味方の援軍がすぐに到着する気配はなかった。そして、佐藤の頑張りにより化け物じみた体格の原田からの強烈なヘディングは避けられた。しかし、すぐ次には、先ほど自分が“最悪のパターン”として描いた光景が目前に広がっていた。どうする。飛び出るか、シュートを待つか。ボールはゆっくりと落下しているが、吉沢のところへ飛び出てキャッチするには遠い。先にキャッチするのは無理だ。シュートに備えて飛び出し、コースを限定するのが、絶望的ながらも最も可能性のある選択肢か。そう考えている最中、一人の頼もしい仲間が視界に飛び込んできた。翔だ。驚いた。自分の先ほどの怒号は中盤前目を基本ポジションとする翔には聞こえていないはずだ。しかし、誰より先に頼りになる10番が、敵のエースを見張っていた。山井とて、翔と吉沢の因縁は少なからず理解しているつもりだ。なにせ、同じチームの最後尾で常に二人を見守ってきたのだから。吉沢の能力の高さ、才能、頼りになるセンス、そしてそれに打ち負けずにピッチにたち続けてきた翔の努力と、根性と、そして冷静さ。すべて、この松ノ瀬中の誰よりも見てきた。かつてのチームメイトであり、天才の名を欲しいままにしている10番が、いま、自分の前でシュートモーションに入ろうとしている。しかし、その天才の輝きに負けぬよう、チームを変え、新たに新チームの10番を背負った頼りになる男が全速力でこちらへ向かっている。

「でかしたぜ、翔」
山井はそう呟き、次の行動を起こした。吉沢はすでにあとほんのコンマ何秒でボールを右足のインステップで捉えようというところまできている。たぶん、翔は間に合わない。しかし、それは山井が翔を視界にとらえた時点でわかっていたこと。ブロックにはきっと間に合わない。けれども、翔がブロックに身を投げ出すおかげで、吉沢は1トラップをする余裕はなくなる。ならば、コースは限られている。この距離から打たれたら確実にとめることは難しい。しかし、コースが読めれば未来はある。あきらめるわけにはいかない。そこに、信頼すべき10番が身体を張った姿がある限り、自分はあきらめるわけにはいかないのだ。

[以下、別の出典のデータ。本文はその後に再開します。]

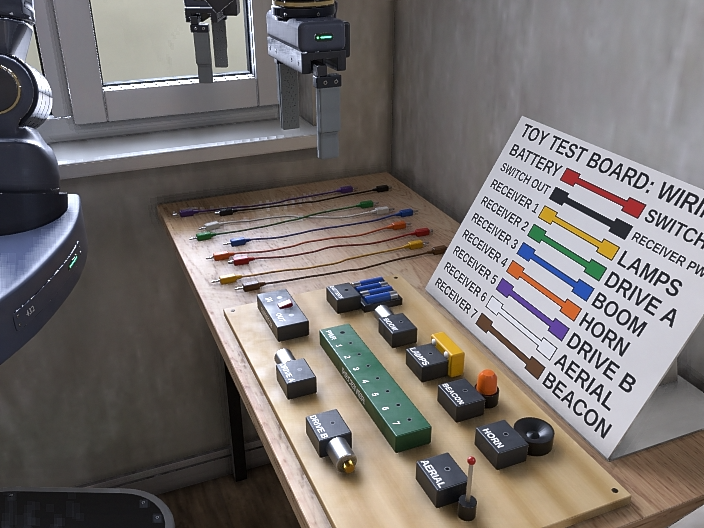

吉沢の右ボレーから強烈なボールが飛んできた。距離、そしてボール速度からいっても絶望的に近い。しかし、山井はこれを読みなんとか手を伸ばす。絶望的に思えたボールだが、山井の右手の先、中央3本の指にボールは当たった。コースが変わる。なんとか触ることができた。あとは、ボールの行く末を祈るのみだ―――。

ボールは、ネットに吸い込まれる。
翔の右足もあとほんの10センチ、山井の右手にいたっては、あと3cm伸びていれば止められていただろう。いや、山井の指は確実にボールの勢いを奪い、コースを変えた。しかし、ゴールへのコースが広すぎた。吉沢がフリーで構えた時点でかなりのシュートコースが生まれており、翔が飛び込んで限定したとはいえど、もはや絶望的だったことに変わりはなかった。あの状況でコースを限定させた翔、そして何よりそこから瞬間的に解答を導き出しボールに触れた山井の反応が優れていたというほうが正しい。

0-1。
開始早々からなんとか猛攻に耐えてきたが、その流れのまま先制点を奪われてしまい、松ノ瀬イレブンはショックの色が隠せない。